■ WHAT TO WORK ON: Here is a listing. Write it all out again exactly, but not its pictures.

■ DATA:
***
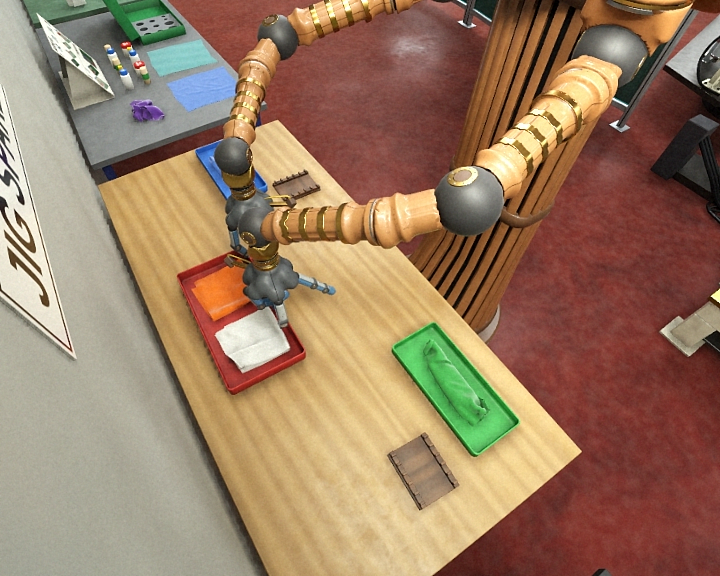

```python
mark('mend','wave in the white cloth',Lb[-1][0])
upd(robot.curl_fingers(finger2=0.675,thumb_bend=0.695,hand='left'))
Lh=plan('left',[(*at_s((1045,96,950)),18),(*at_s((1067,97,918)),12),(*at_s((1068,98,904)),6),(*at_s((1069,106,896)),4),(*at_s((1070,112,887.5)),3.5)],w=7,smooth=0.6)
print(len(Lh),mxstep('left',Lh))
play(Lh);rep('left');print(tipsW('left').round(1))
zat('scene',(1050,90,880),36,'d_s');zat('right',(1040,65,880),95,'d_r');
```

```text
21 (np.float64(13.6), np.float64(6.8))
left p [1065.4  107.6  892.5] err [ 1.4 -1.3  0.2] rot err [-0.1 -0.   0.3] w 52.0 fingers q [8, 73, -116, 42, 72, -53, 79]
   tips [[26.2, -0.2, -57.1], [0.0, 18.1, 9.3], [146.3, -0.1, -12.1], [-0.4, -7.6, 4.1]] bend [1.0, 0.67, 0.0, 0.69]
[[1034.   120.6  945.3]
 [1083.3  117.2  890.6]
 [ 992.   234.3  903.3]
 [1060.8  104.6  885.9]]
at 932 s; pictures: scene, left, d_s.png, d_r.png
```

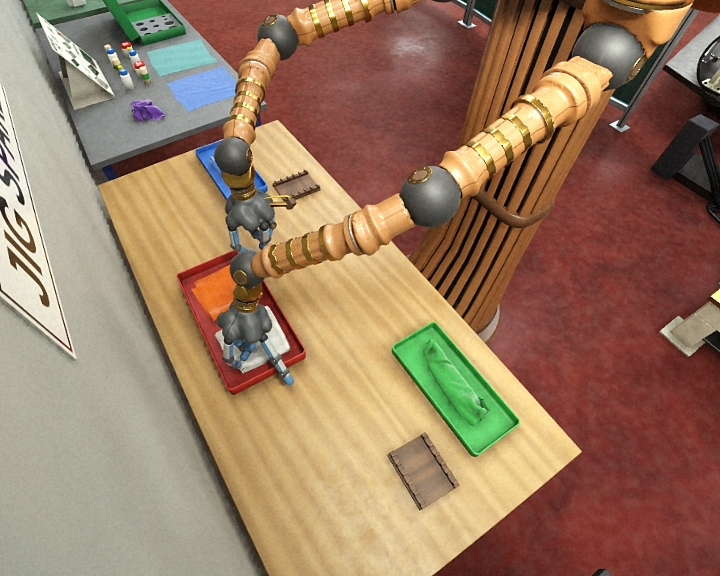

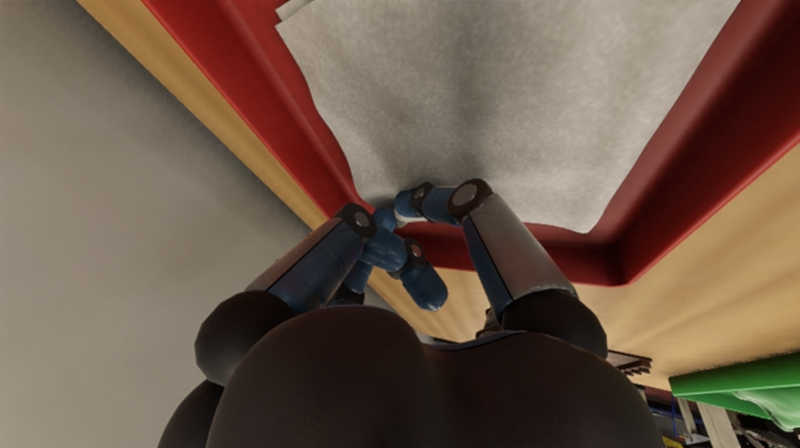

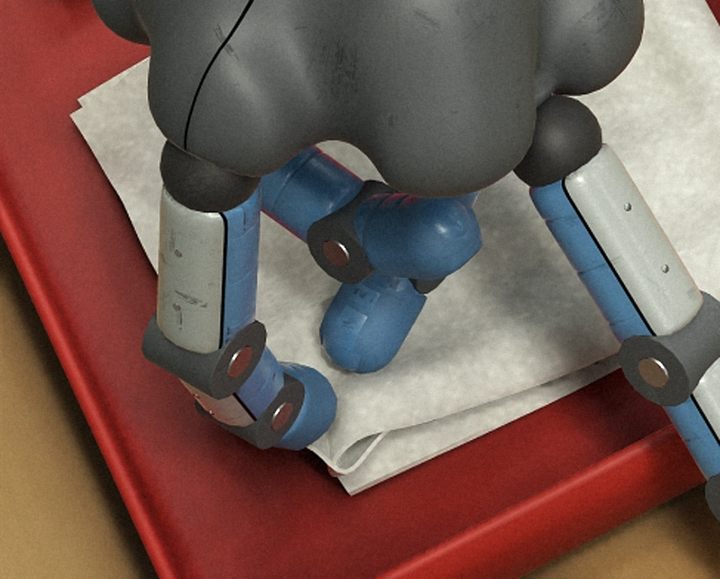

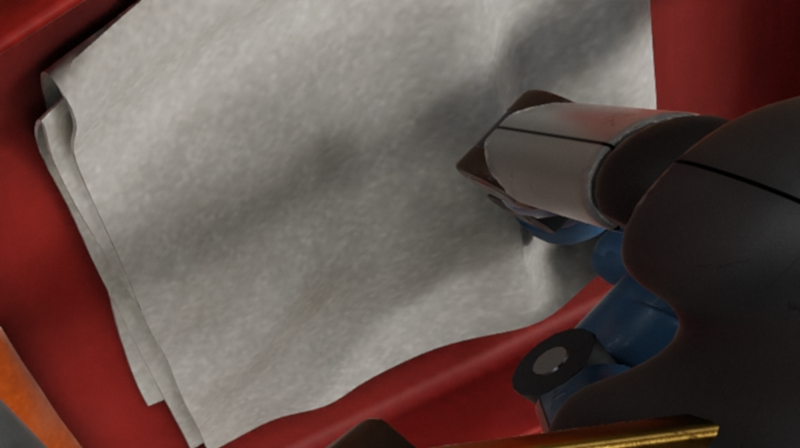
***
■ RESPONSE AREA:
```python
mark('mend','wave in the white cloth',Lb[-1][0])
upd(robot.curl_fingers(finger2=0.675,thumb_bend=0.695,hand='left'))
Lh=plan('left',[(*at_s((1045,96,950)),18),(*at_s((1067,97,918)),12),(*at_s((1068,98,904)),6),(*at_s((1069,106,896)),4),(*at_s((1070,112,887.5)),3.5)],w=7,smooth=0.6)
print(len(Lh),mxstep('left',Lh))
play(Lh);rep('left');print(tipsW('left').round(1))
zat('scene',(1050,90,880),36,'d_s');zat('right',(1040,65,880),95,'d_r');
```

```text
21 (np.float64(13.6), np.float64(6.8))
left p [1065.4  107.6  892.5] err [ 1.4 -1.3  0.2] rot err [-0.1 -0.   0.3] w 52.0 fingers q [8, 73, -116, 42, 72, -53, 79]
   tips [[26.2, -0.2, -57.1], [0.0, 18.1, 9.3], [146.3, -0.1, -12.1], [-0.4, -7.6, 4.1]] bend [1.0, 0.67, 0.0, 0.69]
[[1034.   120.6  945.3]
 [1083.3  117.2  890.6]
 [ 992.   234.3  903.3]
 [1060.8  104.6  885.9]]
at 932 s; pictures: scene, left, d_s.png, d_r.png
```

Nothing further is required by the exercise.